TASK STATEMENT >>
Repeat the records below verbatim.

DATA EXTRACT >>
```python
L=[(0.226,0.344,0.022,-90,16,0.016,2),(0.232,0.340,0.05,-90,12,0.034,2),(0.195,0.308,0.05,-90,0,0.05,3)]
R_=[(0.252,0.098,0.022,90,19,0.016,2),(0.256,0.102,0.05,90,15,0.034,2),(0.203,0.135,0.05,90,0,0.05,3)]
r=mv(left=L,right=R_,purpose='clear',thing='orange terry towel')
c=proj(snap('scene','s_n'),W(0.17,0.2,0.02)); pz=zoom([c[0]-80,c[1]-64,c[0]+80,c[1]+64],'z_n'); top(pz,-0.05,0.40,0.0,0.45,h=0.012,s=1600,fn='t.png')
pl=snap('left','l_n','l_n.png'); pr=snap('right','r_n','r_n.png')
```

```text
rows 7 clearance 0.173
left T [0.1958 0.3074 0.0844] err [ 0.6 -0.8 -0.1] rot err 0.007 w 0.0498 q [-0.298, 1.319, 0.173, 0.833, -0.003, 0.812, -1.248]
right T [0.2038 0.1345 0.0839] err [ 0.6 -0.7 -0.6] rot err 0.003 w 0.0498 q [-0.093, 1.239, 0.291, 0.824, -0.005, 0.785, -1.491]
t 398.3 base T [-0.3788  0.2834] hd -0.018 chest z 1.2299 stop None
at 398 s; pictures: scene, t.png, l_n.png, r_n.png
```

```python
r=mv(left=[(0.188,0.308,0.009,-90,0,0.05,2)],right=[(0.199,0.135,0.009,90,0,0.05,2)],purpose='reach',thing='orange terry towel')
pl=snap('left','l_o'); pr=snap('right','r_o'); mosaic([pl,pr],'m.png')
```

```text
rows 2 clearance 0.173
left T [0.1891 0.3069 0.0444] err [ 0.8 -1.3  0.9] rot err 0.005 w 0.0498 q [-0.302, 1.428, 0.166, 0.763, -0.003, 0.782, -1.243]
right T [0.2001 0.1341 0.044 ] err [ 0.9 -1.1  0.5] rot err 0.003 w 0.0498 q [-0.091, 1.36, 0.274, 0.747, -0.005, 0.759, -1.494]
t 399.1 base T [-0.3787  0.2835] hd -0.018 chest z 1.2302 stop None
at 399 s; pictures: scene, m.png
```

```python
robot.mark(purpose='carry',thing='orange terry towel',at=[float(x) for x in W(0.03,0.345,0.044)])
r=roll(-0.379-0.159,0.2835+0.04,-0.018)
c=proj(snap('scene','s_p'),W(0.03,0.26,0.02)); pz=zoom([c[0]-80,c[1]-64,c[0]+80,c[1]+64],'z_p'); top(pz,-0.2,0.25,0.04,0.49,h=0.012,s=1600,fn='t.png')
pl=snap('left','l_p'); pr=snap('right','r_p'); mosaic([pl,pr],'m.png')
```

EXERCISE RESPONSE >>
```python
L=[(0.226,0.344,0.022,-90,16,0.016,2),(0.232,0.340,0.05,-90,12,0.034,2),(0.195,0.308,0.05,-90,0,0.05,3)]
R_=[(0.252,0.098,0.022,90,19,0.016,2),(0.256,0.102,0.05,90,15,0.034,2),(0.203,0.135,0.05,90,0,0.05,3)]
r=mv(left=L,right=R_,purpose='clear',thing='orange terry towel')
c=proj(snap('scene','s_n'),W(0.17,0.2,0.02)); pz=zoom([c[0]-80,c[1]-64,c[0]+80,c[1]+64],'z_n'); top(pz,-0.05,0.40,0.0,0.45,h=0.012,s=1600,fn='t.png')
pl=snap('left','l_n','l_n.png'); pr=snap('right','r_n','r_n.png')
```

```text
rows 7 clearance 0.173
left T [0.1958 0.3074 0.0844] err [ 0.6 -0.8 -0.1] rot err 0.007 w 0.0498 q [-0.298, 1.319, 0.173, 0.833, -0.003, 0.812, -1.248]
right T [0.2038 0.1345 0.0839] err [ 0.6 -0.7 -0.6] rot err 0.003 w 0.0498 q [-0.093, 1.239, 0.291, 0.824, -0.005, 0.785, -1.491]
t 398.3 base T [-0.3788  0.2834] hd -0.018 chest z 1.2299 stop None
at 398 s; pictures: scene, t.png, l_n.png, r_n.png
```

```python
r=mv(left=[(0.188,0.308,0.009,-90,0,0.05,2)],right=[(0.199,0.135,0.009,90,0,0.05,2)],purpose='reach',thing='orange terry towel')
pl=snap('left','l_o'); pr=snap('right','r_o'); mosaic([pl,pr],'m.png')
```

```text
rows 2 clearance 0.173
left T [0.1891 0.3069 0.0444] err [ 0.8 -1.3  0.9] rot err 0.005 w 0.0498 q [-0.302, 1.428, 0.166, 0.763, -0.003, 0.782, -1.243]
right T [0.2001 0.1341 0.044 ] err [ 0.9 -1.1  0.5] rot err 0.003 w 0.0498 q [-0.091, 1.36, 0.274, 0.747, -0.005, 0.759, -1.494]
t 399.1 base T [-0.3787  0.2835] hd -0.018 chest z 1.2302 stop None
at 399 s; pictures: scene, m.png
```

```python
robot.mark(purpose='carry',thing='orange terry towel',at=[float(x) for x in W(0.03,0.345,0.044)])
r=roll(-0.379-0.159,0.2835+0.04,-0.018)
c=proj(snap('scene','s_p'),W(0.03,0.26,0.02)); pz=zoom([c[0]-80,c[1]-64,c[0]+80,c[1]+64],'z_p'); top(pz,-0.2,0.25,0.04,0.49,h=0.012,s=1600,fn='t.png')
pl=snap('left','l_p'); pr=snap('right','r_p'); mosaic([pl,pr],'m.png')
```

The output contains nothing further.